Le moyen d’échange n’est pas ce dont nous avons besoin, ce dont nous avons besoin est une unité de valeur universelle

₿ unité de valeur universelle ₿

Qui aurait cru que la solution à un problème aussi vieux que l’argent viendrait de la plus moderne des technologies ?

Ce n’est pas d’un moyen d’échange dont nous avons besoin, mais d’une unité de valeur universelle. Et à mon avis, c’est exactement ce que fait Bitcoin.

La première étape pour comprendre pourquoi le Bitcoin est si révolutionnaire est de voir comment il résout le problème économique universel de la rareté. La rareté signifie qu’il n’y a pas assez de quelque chose pour satisfaire tous ceux qui le veulent – c’est la raison pour laquelle nous avons une inflation des prix et des booms et busts économiques.

La rareté s’applique à presque tout dans notre société, de l’argent et des biens au temps et au talent.
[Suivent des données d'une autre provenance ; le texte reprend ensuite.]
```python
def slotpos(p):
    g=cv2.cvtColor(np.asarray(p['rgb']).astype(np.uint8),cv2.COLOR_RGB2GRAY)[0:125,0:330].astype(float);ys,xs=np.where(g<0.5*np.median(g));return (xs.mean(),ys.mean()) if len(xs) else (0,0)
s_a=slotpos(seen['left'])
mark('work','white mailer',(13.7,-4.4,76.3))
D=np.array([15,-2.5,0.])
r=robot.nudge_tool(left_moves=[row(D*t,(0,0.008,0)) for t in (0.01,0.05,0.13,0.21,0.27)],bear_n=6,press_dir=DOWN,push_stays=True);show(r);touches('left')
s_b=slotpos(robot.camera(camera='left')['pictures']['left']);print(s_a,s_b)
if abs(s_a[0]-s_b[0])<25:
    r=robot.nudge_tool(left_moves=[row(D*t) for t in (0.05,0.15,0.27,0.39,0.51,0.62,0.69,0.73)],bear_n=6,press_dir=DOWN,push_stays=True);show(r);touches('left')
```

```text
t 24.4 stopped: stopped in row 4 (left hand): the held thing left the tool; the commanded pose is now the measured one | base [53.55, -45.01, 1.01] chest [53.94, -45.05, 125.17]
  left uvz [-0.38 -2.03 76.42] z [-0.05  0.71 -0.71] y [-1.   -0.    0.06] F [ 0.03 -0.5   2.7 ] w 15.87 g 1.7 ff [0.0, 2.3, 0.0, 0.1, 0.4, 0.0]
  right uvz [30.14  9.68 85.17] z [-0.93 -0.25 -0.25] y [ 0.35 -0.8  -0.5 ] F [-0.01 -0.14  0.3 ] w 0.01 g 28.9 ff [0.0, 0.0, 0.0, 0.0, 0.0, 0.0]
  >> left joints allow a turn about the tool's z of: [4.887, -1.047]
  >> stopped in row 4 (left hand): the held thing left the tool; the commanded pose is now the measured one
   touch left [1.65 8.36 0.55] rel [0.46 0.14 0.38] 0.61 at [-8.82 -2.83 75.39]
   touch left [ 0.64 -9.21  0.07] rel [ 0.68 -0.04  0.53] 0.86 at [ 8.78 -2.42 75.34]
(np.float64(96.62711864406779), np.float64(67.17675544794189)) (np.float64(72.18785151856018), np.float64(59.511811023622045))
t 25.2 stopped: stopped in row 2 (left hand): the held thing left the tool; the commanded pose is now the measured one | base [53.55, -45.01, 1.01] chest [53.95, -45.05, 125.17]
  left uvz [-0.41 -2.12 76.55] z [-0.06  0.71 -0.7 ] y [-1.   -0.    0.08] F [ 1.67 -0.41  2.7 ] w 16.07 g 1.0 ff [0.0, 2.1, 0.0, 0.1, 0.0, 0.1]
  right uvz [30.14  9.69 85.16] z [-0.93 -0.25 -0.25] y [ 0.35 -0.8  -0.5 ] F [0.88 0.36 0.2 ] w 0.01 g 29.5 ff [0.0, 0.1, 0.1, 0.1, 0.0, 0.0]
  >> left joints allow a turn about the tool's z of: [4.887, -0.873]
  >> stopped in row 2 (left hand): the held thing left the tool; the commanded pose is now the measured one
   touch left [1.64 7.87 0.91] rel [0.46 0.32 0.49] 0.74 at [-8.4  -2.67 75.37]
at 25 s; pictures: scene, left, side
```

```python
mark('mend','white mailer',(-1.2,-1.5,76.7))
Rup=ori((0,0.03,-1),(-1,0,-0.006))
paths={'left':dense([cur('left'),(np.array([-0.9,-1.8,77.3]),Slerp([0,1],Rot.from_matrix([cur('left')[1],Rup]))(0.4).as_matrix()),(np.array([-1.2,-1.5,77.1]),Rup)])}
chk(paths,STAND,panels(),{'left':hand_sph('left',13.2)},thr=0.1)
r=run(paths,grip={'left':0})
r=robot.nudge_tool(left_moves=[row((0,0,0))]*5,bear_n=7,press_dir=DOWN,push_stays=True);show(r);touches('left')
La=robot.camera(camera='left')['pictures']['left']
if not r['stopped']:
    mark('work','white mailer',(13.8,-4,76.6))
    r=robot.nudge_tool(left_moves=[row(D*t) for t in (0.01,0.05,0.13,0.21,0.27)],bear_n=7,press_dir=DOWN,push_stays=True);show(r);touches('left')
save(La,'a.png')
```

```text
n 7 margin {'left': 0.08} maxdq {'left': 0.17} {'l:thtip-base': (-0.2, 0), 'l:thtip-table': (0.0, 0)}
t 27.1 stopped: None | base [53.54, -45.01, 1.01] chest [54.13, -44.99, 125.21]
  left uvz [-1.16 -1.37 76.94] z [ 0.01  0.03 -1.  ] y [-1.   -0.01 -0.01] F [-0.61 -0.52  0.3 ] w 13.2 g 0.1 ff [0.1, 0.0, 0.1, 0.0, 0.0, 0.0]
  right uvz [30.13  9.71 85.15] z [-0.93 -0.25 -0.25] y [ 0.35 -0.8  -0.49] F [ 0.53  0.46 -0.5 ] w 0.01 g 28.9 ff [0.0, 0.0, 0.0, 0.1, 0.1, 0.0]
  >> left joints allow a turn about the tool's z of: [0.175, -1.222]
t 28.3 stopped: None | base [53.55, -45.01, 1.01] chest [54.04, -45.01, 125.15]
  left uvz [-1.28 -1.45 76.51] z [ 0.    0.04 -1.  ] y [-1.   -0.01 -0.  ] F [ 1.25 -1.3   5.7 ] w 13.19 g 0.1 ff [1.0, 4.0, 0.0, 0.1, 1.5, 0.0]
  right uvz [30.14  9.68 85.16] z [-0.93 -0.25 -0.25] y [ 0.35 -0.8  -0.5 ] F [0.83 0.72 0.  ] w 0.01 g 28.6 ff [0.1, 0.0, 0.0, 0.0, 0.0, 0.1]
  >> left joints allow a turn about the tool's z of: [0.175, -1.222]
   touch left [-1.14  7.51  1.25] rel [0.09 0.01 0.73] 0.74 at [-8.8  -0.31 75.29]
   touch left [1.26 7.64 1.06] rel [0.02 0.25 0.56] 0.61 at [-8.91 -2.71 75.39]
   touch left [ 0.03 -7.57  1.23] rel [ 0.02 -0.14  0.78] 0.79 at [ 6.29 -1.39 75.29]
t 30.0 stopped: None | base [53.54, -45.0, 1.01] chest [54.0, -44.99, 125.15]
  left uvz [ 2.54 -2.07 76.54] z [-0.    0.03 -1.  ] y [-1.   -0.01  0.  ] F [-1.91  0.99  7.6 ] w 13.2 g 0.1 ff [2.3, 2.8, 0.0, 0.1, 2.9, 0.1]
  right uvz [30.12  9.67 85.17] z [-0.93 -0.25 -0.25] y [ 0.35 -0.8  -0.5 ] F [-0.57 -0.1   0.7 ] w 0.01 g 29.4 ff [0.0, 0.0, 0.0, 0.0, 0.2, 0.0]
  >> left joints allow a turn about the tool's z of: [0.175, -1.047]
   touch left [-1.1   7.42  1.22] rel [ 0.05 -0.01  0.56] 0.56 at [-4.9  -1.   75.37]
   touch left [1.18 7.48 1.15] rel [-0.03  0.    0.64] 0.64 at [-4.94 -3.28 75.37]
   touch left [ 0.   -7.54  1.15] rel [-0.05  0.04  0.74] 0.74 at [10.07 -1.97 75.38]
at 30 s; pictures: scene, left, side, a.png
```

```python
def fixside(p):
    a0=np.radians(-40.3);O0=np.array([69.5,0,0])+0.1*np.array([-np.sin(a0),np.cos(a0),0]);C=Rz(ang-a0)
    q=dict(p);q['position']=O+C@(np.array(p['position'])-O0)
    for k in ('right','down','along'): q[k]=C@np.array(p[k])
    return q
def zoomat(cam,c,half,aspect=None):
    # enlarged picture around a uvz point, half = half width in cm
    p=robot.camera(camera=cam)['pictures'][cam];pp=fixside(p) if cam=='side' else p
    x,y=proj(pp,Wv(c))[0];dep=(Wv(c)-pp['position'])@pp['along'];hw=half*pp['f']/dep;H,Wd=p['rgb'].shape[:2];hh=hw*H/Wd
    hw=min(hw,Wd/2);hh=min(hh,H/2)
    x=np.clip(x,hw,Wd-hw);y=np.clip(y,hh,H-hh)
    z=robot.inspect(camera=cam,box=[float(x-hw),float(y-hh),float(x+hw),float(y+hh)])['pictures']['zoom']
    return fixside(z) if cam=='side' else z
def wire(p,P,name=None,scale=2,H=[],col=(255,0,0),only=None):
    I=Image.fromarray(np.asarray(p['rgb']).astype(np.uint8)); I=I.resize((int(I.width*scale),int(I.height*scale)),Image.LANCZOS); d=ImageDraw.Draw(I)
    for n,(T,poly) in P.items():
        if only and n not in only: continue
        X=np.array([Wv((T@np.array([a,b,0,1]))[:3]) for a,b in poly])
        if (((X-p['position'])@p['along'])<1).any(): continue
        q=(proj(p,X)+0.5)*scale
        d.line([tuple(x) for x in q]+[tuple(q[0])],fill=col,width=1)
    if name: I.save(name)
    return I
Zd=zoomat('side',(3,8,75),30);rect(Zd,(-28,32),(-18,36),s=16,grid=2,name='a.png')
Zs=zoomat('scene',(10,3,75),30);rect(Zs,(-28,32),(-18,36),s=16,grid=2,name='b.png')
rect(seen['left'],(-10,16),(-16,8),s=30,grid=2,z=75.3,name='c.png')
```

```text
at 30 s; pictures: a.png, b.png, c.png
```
Mais intéressons-nous un instant à l’argent. Pourquoi existe-t-il tant de types d’argent différents ? Ils sont différents par leur forme, leur taille, leur couleur, leur matériau – et même leur pays d’origine. Ils peuvent être utilisés pour des choses complètement différentes – certains ne sont bons que pour acheter des produits ou des services, d’autres ne sont bons que pour payer vos impôts ou votre loyer. Certaines peuvent être échangées contre d’autres monnaies, mais d’autres sont liées à l’économie locale ; d’autres encore sont plutôt des monnaies de commodité qui peuvent perdre toute valeur si personne ne les échange plus.

La rareté numérique a une réponse

La ressource la plus précieuse de la Terre n’est plus le pétrole, mais les données. Nous produisons 2,5 quintillions d’octets d’informations chaque jour, soit plus de quatre fois la quantité de données que nous avons créée en 2013. Cette explosion de données est un sous-produit de nos vies de plus en plus numériques et elle a fait de l’information la ressource la plus précieuse du monde.

Les biens tangibles comme la nourriture et les vêtements sont très demandés, mais leur nombre est limité. En théorie, il existe une quantité infinie de données qui peuvent être créées et distribuées à un coût marginal quasi nul. Cela pose une question intéressante : comment attribuer une valeur aux données numériques d’une manière qui fasse l’unanimité ?

La réponse est dans les algorithmes de consensus, comme la preuve de travail (PoW) du bitcoin. Le PoW garantit qu’un même bitcoin ne peut être dépensé deux fois et empêche quiconque de créer de faux bitcoins – une tâche qui serait bien trop coûteuse pour un adversaire. La rareté du bitcoin est garantie par le PoW, ce qui signifie qu’il a une valeur intrinsèque en tant que système de paiement.